Stuff That I Have Noticed #54 – Meshuga Movie Music Mess

Elizabeth and I recently became immersed in the series Reign on Netflix. In case you don’t know about it the subject is Mary Queen of Scots. The show is historical drama “light” or as I dubbed it, the dinner theatre version of Mary’s difficult life. And we loved it.

But that’s not what this is about. This is about music in movies. I’ll get back to Reign in a minute.

As a former musician – maybe if one was ever a musician one always is – I’m very aware of music in movies. When used artistically, either original scoring or source music, it greatly enhances not simply the tone or mood of a scene. The music can also lend a sense of time and place.

Gershwin’s Rhapsody in Blue in Woody Allen’s Manhattan, Bartók’s Music for Strings, Percussion and Celesta in The Shining and the most iconically profound mood setters in history. Johann Strauss II’s Blue Danube Waltz and Ligeti’s Requiem and Lux Aeterna are perfectly placed but it’s Richard Strauss’s Also Sprach Zarathustra that defines 2001, a Space Odyssey. All were evocative of a mood or a period or a place; the sounds related to and enhanced what the eyes were taking in.

British period pieces with source music by Handel or a clever composer who evokes him, the Wagnerian sounds in Germanic films (and Apocalypse Now!)… I could go on but I’m confident that you’ve got my drift by now.

The first time I experienced such a sonic dislocation (the first one that sticks in my mind anyhow) was Baz Luhrmann’s Moulin Rouge! which I love.
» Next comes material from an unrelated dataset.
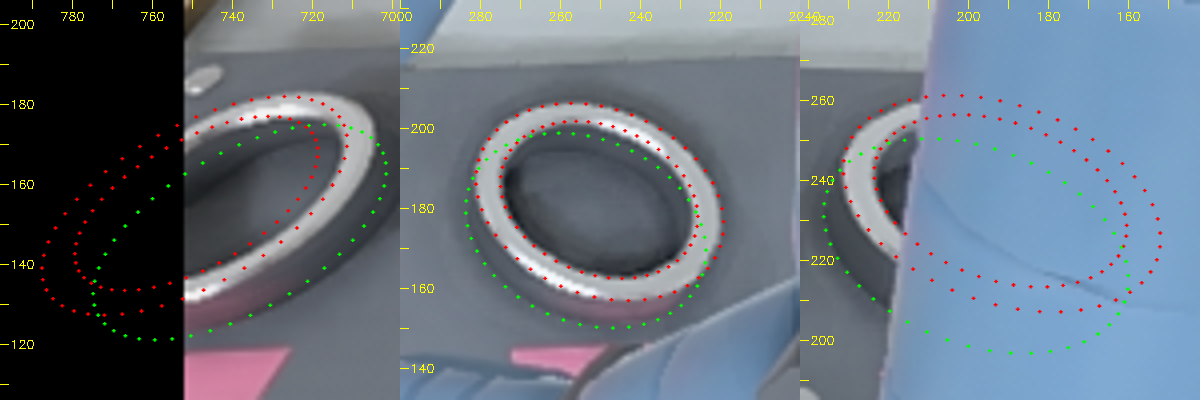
This movie really gave me a jolt. My first thought after it started was: “Nature Boy was written long before I thought it was.”

It soon became obvious that it wasn’t because much of the movie was underscored with music that was created many decades after the period depicted therein. But this picture was so fanciful and sort of abstract that the temporal musical dislocation didn’t bother me.
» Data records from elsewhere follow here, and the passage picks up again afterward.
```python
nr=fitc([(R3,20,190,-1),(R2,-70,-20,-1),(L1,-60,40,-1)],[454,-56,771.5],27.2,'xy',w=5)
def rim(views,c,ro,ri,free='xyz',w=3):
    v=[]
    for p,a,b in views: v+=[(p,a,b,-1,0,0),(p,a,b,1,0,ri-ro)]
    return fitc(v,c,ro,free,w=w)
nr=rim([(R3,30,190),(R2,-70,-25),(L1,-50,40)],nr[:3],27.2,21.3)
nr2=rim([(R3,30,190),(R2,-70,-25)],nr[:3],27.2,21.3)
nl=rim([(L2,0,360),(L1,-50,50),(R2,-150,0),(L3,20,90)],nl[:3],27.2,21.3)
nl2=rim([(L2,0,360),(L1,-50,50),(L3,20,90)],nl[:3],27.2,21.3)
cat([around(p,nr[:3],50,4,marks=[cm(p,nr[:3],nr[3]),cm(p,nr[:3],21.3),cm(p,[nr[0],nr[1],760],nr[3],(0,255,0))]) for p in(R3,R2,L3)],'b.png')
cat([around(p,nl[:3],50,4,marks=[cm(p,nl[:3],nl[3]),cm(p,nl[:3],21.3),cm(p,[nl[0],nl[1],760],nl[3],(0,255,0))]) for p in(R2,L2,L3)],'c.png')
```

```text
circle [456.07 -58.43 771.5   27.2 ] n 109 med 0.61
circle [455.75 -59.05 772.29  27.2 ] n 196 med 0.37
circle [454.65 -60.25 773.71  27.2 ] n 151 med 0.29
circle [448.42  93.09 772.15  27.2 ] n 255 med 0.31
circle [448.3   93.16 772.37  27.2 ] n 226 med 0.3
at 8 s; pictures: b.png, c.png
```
Reign on the other hand – while it could be called “history lite” – comprises stories of real people in a real time period who did real things and affected real world events. And as much as I appreciate the creative skills in every category of film making which in this movie are all excellent, suddenly hearing a song (with lyrics!) from the twentieth or twenty-first century takes my mind right out of the sixteenth.

I do not want to denigrate the work of the fine artists who have created this series, I’m simply using it as a current example of this trend. But there’s an ancient expression that applies when there is a glaring flaw in a thing that is otherwise worthwhile: “A fly in the ointment.”

According to phrases.org “a fly in the ointment” is a small but irritating flaw that spoils the whole. This sort of musical interference in an otherwise first rate piece of creative work certainly doesn’t spoil the whole but it does weaken it for me. Living in the Past by Jethro Tull doesn’t work when I’m seeing the past.

However* since I’m watching the movie – whatever it happens to be – and I can’t re-edit the sound track, I endeavor to put these reservations out of my mind and enjoy the show.

* Every time I see or use that word I think of Professor Irwin Corey.